Cukor ne fit pas ce film sur et avec elle, mais
deux ans après la mort de Marilyn, il se tourna à nouveau vers des
portraits de femmes, comme la danseuse Isadora Duncan ou l’actrice
de muet Tallulah Blankhead. Repensant aux semaines douloureuses de
Quelque chose doit craquer, il voulait
faire le portrait d’une actrice en femme brisée, après le
Sunset Boulevard de Billy Wilder et
All About Eve de Mankiewicz. Comme lui,
les deux cinéastes avaient fait tourner Marilyn, et ce serait une
belle idée et une bonne revanche sur ces rivaux détestés que de
faire en couleurs un film sombre sur les derniers jours de la star.
Ce pourrait être le dernier et le plus beau film de George Cukor.

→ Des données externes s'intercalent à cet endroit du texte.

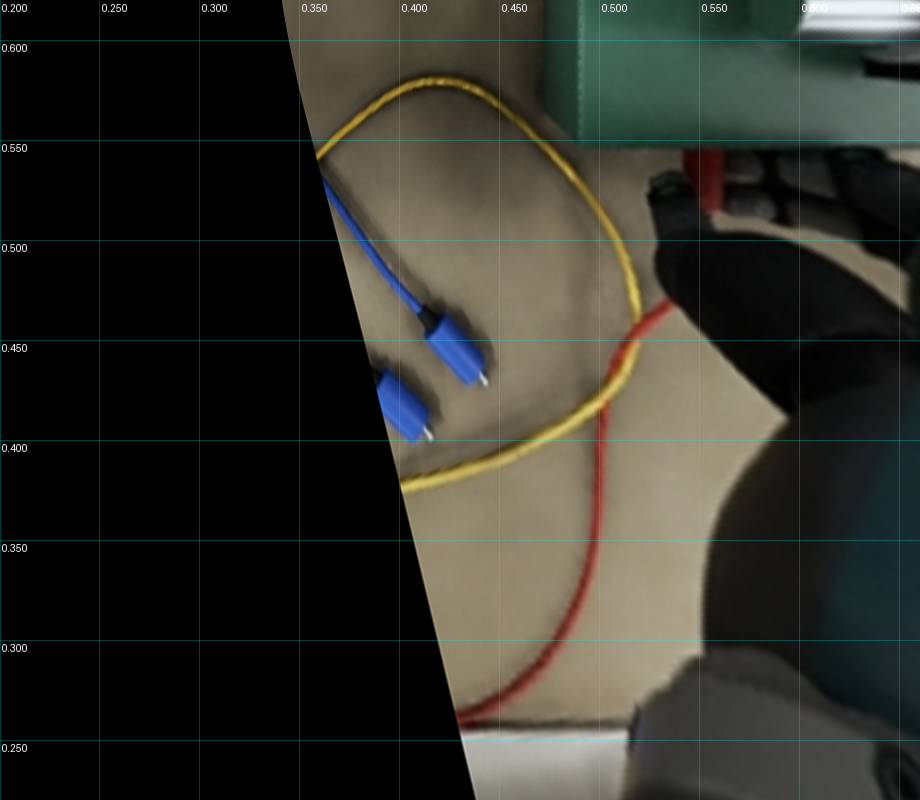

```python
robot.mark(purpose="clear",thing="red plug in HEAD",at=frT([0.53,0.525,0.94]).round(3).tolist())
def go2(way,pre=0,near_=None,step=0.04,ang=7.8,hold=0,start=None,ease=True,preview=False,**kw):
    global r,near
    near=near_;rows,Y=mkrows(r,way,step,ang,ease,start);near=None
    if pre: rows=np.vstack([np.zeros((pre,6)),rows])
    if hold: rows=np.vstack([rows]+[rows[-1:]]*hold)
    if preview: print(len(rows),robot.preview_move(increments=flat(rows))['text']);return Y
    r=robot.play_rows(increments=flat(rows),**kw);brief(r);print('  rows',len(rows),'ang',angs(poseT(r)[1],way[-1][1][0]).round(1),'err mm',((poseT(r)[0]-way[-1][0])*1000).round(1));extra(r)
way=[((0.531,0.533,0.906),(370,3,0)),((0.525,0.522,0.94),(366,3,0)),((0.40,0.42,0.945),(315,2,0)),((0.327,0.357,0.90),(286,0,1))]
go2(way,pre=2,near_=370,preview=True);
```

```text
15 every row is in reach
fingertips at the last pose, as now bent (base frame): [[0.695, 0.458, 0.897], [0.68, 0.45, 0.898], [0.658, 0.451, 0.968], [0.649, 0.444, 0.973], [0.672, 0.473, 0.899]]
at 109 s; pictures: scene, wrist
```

Maintenant que Marilyn était devenue un mythe, l’idée pouvait
séduire d’autres Studios que la Fox. Cukor avait même un titre :
Perdue dans la cité des anges. Il avait
aussi pensé à: Une star est morte, cela
aurait fait symétrie avec Une étoile est
née, son film de 1954 où Judy Garland interprétait déjà une
actrice fêlée qui donnait plus d’importance à ses nuits blanches
qu’aux jours passés dans le noir d’un plateau à suer sous les
projecteurs. Ce serait un film sur le film impossible, un film
derrière l’écran. Les coulisses d’Hollywood révéleraient la
machinerie bête et cruelle des Studios, et les coulisses d’un
visage montreraient la folie d’une actrice à la recherche d’une
image perdue qui serait elle.
D’elle aussi, il se vengerait, car il avait mal
vécu la confrontation pénible avec Marilyn. Elle n’avait cessé
pendant les sept semaines de tournage de modifier ses scènes, ses
répliques. Surveillés et dirigés par Greenson, les scénaristes
avaient dû interpoler les prises et changer l’ordre et le contenu
des séquences initialement prévues. Plus que tout, la présence de
Paula Strasberg sur chaque prise de chaque scène avait mis Cukor
hors de lui. La méthode de l’Actors Studio était à ses yeux une
divagation prétentieuse et il restait attaché aux prérogatives du
réalisateur. Après chaque plan, quand il disait : « Cut ! », Marilyn se tournait non vers lui mais vers
Paula pour lui demander si cette fois était la bonne. Elles se
mettaient à l’écart et échangeaient avec un sérieux incroyable des
propos qui se terminaient par un verdict : « Oui ! » Ou, plus
généralement : « Non, ça ne va pas ! Refaisons une prise ! » Dean
Martin, son partenaire, allait passer ses nerfs sur ses cannes de
golf et tapait quelques balles dans un coin du studio. Paula,
Greenson, Henry Weinstein, staff
producer et ami du psychanalyste, cela faisait un peu
beaucoup de monde qui lui disputait le final
cut.
Mais Cukor était resté courtois. Simplement,
lorsque Marilyn répétait un peu trop : « On en refait une », il
répondait : « Bien sûr, chérie », puis, clamant chaque fois : «
Marilyn dernière », il faisait quatre ou cinq prises de plus sans
bobine dans la caméra. Après chaque visionnage de rushes, Cukor et
son assistant, Gene Allen, s’isolaient et lorsqu’ils ressortaient,
ils trouvaient Marilyn angoissée devant la porte de la salle de
projection : « Comment c'était? » Cukor se retournait vers Allen et
lui glissait à l’oreille : « Elle veut dire : comment j’étais ! »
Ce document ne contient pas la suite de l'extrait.